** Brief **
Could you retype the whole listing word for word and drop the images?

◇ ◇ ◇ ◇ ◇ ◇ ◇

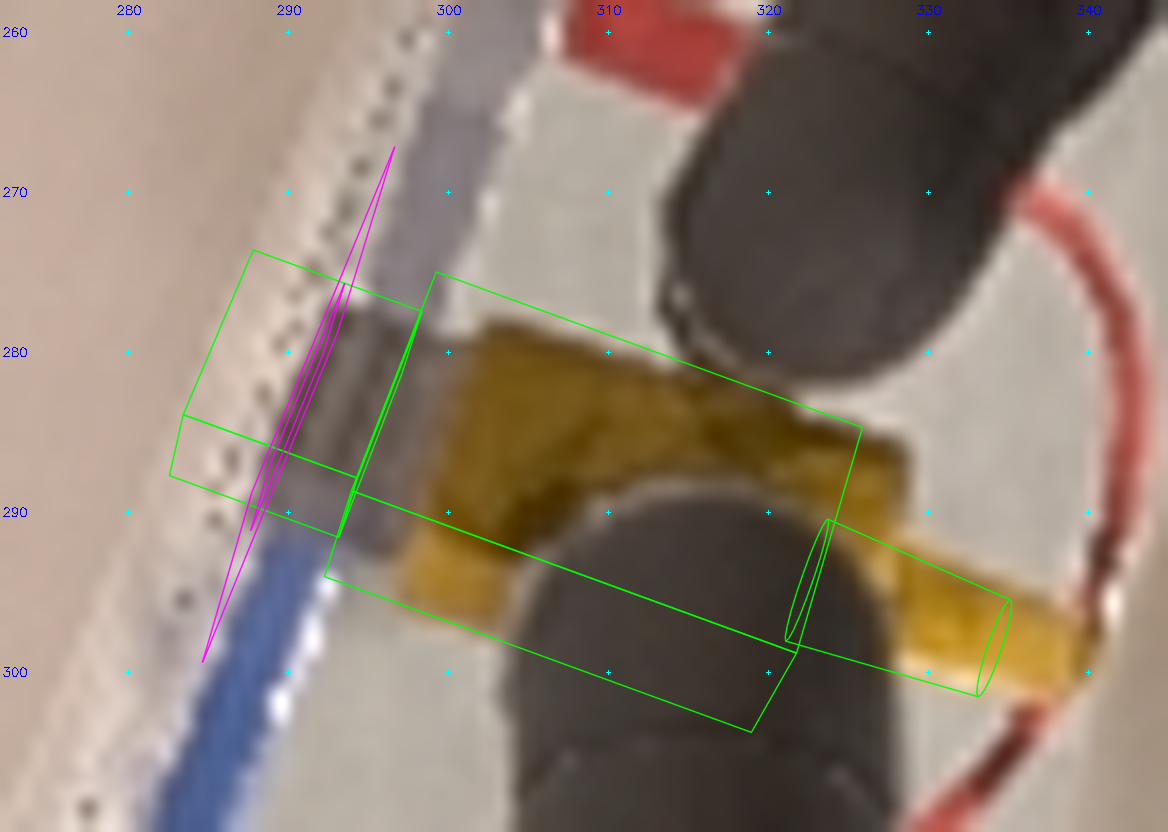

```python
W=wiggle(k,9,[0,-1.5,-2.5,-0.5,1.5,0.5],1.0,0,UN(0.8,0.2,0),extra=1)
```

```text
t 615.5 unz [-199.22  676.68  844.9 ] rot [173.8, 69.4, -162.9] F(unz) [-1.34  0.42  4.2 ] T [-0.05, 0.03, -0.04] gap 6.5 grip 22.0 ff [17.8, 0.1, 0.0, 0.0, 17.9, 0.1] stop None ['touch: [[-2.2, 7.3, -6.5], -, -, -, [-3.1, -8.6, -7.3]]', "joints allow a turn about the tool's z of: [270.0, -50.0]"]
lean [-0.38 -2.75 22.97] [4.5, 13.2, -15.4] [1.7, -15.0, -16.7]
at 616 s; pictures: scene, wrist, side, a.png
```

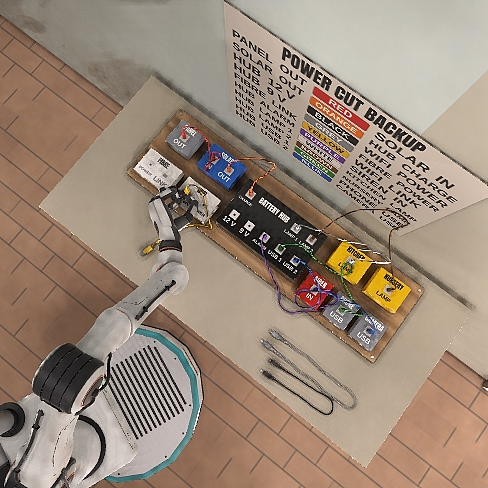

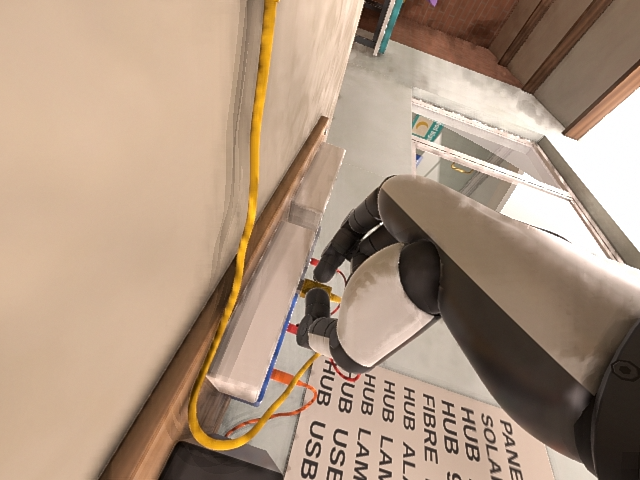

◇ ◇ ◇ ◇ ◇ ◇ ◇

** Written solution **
```python
W=wiggle(k,9,[0,-1.5,-2.5,-0.5,1.5,0.5],1.0,0,UN(0.8,0.2,0),extra=1)
```

```text
t 615.5 unz [-199.22  676.68  844.9 ] rot [173.8, 69.4, -162.9] F(unz) [-1.34  0.42  4.2 ] T [-0.05, 0.03, -0.04] gap 6.5 grip 22.0 ff [17.8, 0.1, 0.0, 0.0, 17.9, 0.1] stop None ['touch: [[-2.2, 7.3, -6.5], -, -, -, [-3.1, -8.6, -7.3]]', "joints allow a turn about the tool's z of: [270.0, -50.0]"]
lean [-0.38 -2.75 22.97] [4.5, 13.2, -15.4] [1.7, -15.0, -16.7]
at 616 s; pictures: scene, wrist, side, a.png
```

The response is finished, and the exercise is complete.